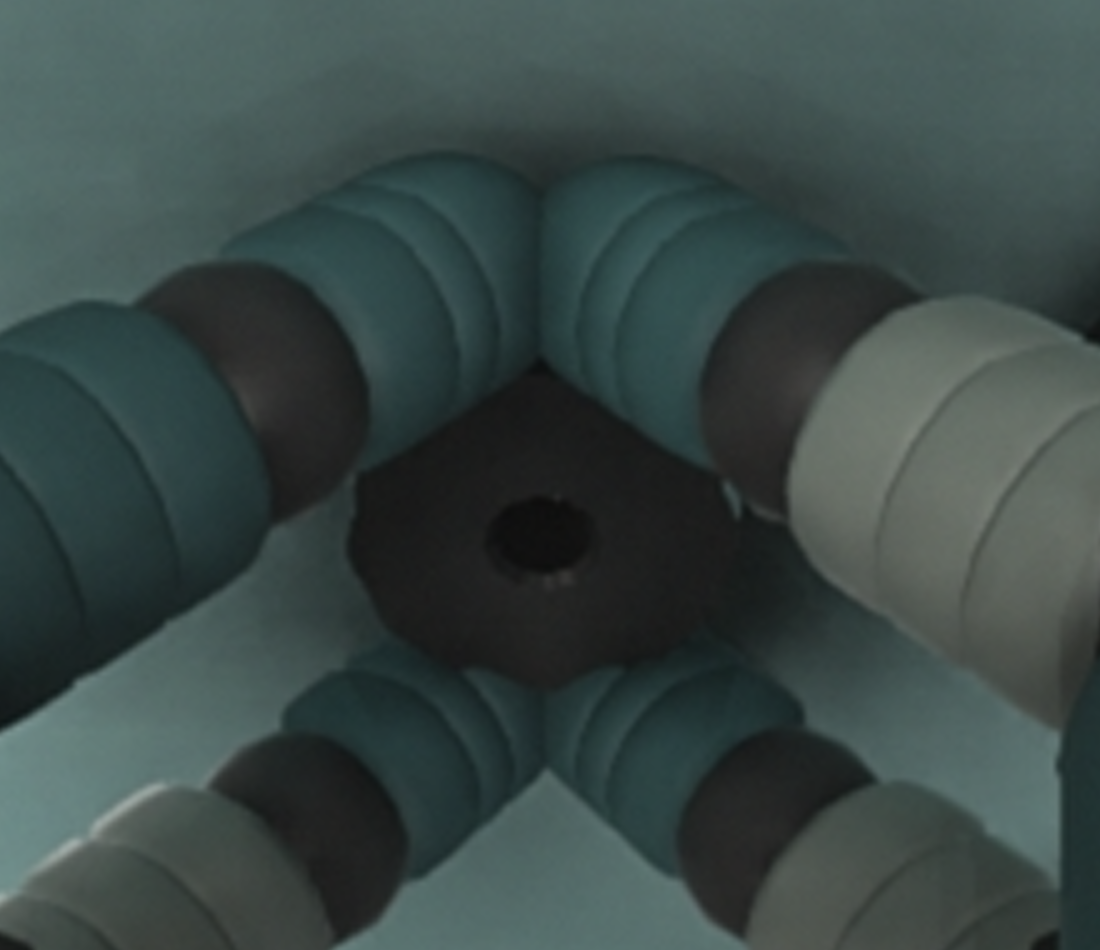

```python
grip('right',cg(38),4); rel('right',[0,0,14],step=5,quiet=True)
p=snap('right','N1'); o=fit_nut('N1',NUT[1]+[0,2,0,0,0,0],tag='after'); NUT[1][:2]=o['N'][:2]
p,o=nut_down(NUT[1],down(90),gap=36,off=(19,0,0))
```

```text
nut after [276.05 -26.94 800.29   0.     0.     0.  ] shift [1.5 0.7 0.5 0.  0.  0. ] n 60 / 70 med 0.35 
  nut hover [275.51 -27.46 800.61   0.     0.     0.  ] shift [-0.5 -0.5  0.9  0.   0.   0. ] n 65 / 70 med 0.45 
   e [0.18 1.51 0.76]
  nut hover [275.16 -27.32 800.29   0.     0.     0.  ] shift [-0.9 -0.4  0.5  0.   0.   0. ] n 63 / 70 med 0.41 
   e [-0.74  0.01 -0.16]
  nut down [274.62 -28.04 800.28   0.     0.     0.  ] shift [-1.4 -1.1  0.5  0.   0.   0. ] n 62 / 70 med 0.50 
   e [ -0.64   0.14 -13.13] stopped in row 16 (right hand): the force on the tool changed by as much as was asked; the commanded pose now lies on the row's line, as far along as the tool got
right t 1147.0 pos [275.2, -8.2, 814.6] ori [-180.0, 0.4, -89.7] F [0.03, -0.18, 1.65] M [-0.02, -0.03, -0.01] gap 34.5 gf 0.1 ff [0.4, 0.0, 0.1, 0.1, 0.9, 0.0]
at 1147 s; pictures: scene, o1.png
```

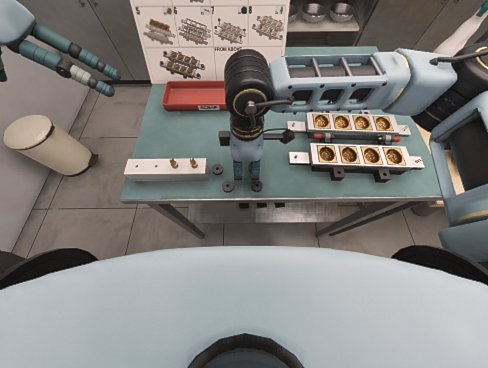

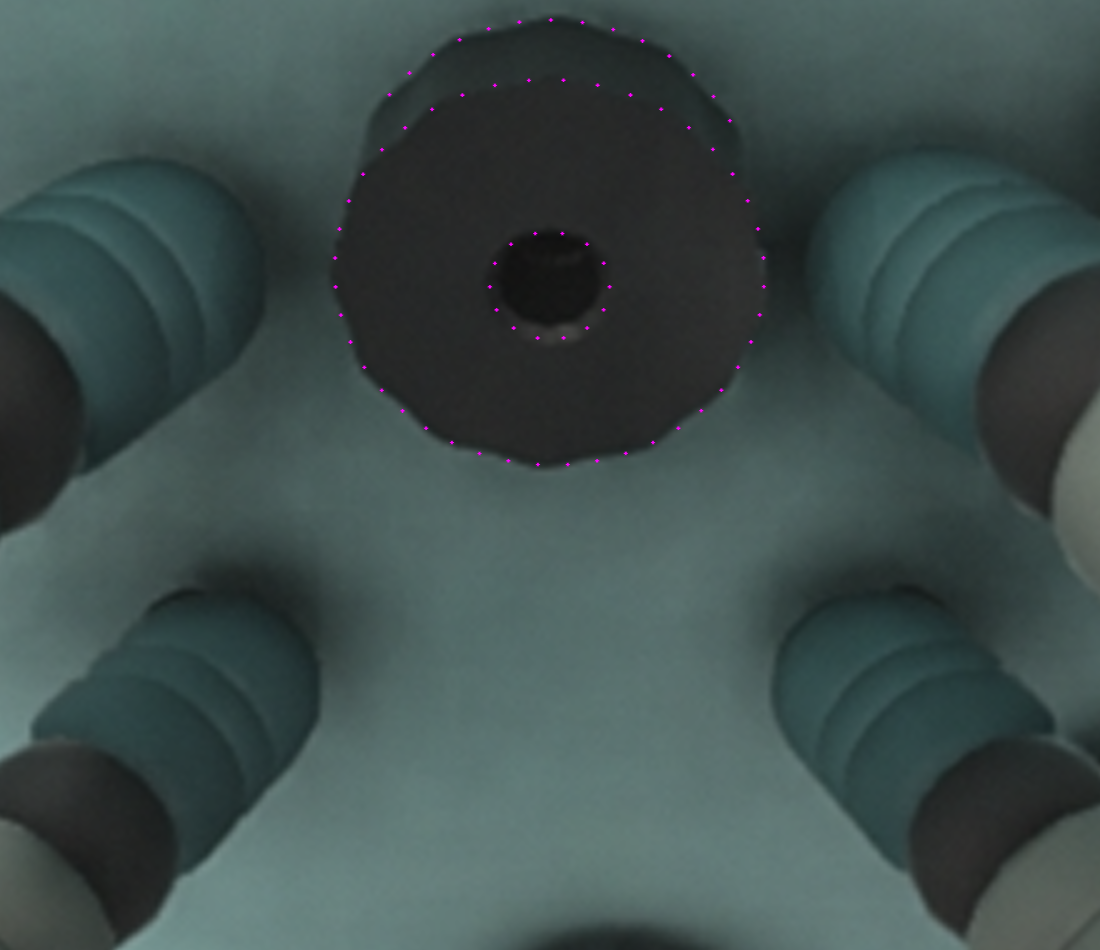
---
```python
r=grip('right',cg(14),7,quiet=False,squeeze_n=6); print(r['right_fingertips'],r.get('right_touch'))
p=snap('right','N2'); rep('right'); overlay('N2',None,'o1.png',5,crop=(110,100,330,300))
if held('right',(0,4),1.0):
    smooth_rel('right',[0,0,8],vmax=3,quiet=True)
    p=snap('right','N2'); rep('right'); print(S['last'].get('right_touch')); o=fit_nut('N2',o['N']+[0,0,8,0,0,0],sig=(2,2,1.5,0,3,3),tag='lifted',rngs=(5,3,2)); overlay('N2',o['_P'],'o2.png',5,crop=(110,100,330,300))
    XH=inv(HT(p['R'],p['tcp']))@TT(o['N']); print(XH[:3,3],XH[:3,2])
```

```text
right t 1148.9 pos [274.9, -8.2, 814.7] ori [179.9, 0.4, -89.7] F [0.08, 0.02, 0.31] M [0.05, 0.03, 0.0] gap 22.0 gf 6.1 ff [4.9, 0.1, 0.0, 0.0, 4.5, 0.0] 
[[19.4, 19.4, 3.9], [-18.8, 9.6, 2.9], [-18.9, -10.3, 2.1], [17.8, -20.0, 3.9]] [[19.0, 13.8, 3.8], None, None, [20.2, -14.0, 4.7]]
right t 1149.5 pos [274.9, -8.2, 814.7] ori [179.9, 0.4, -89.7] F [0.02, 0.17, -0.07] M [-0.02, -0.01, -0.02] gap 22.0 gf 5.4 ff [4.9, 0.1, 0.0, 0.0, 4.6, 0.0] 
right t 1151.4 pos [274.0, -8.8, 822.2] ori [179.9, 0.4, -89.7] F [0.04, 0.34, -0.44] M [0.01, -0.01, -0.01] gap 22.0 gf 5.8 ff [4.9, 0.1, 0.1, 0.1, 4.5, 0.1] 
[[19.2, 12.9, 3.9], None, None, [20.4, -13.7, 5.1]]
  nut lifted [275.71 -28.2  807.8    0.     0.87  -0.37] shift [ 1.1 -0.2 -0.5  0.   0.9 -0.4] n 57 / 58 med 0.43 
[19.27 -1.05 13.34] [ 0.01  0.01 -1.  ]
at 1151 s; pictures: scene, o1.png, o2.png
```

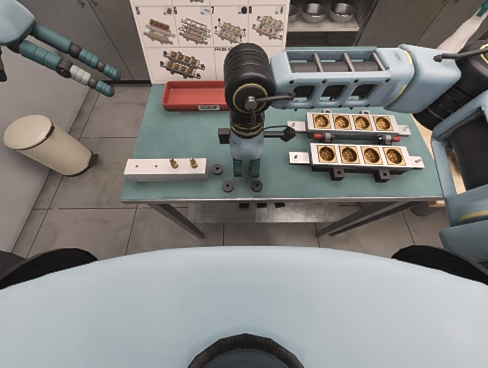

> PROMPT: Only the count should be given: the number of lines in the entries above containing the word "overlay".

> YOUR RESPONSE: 2